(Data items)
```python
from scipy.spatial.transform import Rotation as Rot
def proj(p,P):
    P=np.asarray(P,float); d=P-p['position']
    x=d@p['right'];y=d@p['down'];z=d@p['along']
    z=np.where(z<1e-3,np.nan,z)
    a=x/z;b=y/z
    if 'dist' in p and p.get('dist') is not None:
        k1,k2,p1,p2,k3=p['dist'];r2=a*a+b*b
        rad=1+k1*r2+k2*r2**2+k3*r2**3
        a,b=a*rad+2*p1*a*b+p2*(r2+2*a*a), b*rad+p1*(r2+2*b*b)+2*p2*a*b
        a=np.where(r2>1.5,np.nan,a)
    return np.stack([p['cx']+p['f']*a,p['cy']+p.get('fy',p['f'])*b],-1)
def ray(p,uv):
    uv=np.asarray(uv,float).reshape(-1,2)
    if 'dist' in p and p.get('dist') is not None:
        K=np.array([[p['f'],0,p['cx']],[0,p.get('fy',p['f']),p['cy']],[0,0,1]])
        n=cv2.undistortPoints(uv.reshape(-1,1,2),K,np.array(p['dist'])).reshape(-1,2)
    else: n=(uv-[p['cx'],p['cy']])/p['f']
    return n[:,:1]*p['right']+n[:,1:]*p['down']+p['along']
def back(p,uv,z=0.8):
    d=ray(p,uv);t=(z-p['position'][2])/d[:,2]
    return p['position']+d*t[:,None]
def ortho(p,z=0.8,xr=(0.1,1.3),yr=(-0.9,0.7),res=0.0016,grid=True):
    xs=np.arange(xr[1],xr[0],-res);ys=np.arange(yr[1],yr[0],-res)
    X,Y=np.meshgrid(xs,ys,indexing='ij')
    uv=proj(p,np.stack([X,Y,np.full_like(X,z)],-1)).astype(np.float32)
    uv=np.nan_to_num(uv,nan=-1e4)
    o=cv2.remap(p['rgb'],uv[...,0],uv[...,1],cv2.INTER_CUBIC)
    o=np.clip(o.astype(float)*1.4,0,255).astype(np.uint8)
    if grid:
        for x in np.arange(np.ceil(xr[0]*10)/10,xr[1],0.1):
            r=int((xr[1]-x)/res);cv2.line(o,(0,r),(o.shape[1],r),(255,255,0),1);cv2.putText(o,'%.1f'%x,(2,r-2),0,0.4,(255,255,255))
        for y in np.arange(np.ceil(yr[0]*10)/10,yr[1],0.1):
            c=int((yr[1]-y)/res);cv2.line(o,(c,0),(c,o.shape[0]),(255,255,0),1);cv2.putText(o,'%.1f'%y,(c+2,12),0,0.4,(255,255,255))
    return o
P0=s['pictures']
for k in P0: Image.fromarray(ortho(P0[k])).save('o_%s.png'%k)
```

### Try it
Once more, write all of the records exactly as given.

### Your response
```python
from scipy.spatial.transform import Rotation as Rot
def proj(p,P):
    P=np.asarray(P,float); d=P-p['position']
    x=d@p['right'];y=d@p['down'];z=d@p['along']
    z=np.where(z<1e-3,np.nan,z)
    a=x/z;b=y/z
    if 'dist' in p and p.get('dist') is not None:
        k1,k2,p1,p2,k3=p['dist'];r2=a*a+b*b
        rad=1+k1*r2+k2*r2**2+k3*r2**3
        a,b=a*rad+2*p1*a*b+p2*(r2+2*a*a), b*rad+p1*(r2+2*b*b)+2*p2*a*b
        a=np.where(r2>1.5,np.nan,a)
    return np.stack([p['cx']+p['f']*a,p['cy']+p.get('fy',p['f'])*b],-1)
def ray(p,uv):
    uv=np.asarray(uv,float).reshape(-1,2)
    if 'dist' in p and p.get('dist') is not None:
        K=np.array([[p['f'],0,p['cx']],[0,p.get('fy',p['f']),p['cy']],[0,0,1]])
        n=cv2.undistortPoints(uv.reshape(-1,1,2),K,np.array(p['dist'])).reshape(-1,2)
    else: n=(uv-[p['cx'],p['cy']])/p['f']
    return n[:,:1]*p['right']+n[:,1:]*p['down']+p['along']
def back(p,uv,z=0.8):
    d=ray(p,uv);t=(z-p['position'][2])/d[:,2]
    return p['position']+d*t[:,None]
def ortho(p,z=0.8,xr=(0.1,1.3),yr=(-0.9,0.7),res=0.0016,grid=True):
    xs=np.arange(xr[1],xr[0],-res);ys=np.arange(yr[1],yr[0],-res)
    X,Y=np.meshgrid(xs,ys,indexing='ij')
    uv=proj(p,np.stack([X,Y,np.full_like(X,z)],-1)).astype(np.float32)
    uv=np.nan_to_num(uv,nan=-1e4)
    o=cv2.remap(p['rgb'],uv[...,0],uv[...,1],cv2.INTER_CUBIC)
    o=np.clip(o.astype(float)*1.4,0,255).astype(np.uint8)
    if grid:
        for x in np.arange(np.ceil(xr[0]*10)/10,xr[1],0.1):
            r=int((xr[1]-x)/res);cv2.line(o,(0,r),(o.shape[1],r),(255,255,0),1);cv2.putText(o,'%.1f'%x,(2,r-2),0,0.4,(255,255,255))
        for y in np.arange(np.ceil(yr[0]*10)/10,yr[1],0.1):
            c=int((yr[1]-y)/res);cv2.line(o,(c,0),(c,o.shape[0]),(255,255,0),1);cv2.putText(o,'%.1f'%y,(c+2,12),0,0.4,(255,255,255))
    return o
P0=s['pictures']
for k in P0: Image.fromarray(ortho(P0[k])).save('o_%s.png'%k)
```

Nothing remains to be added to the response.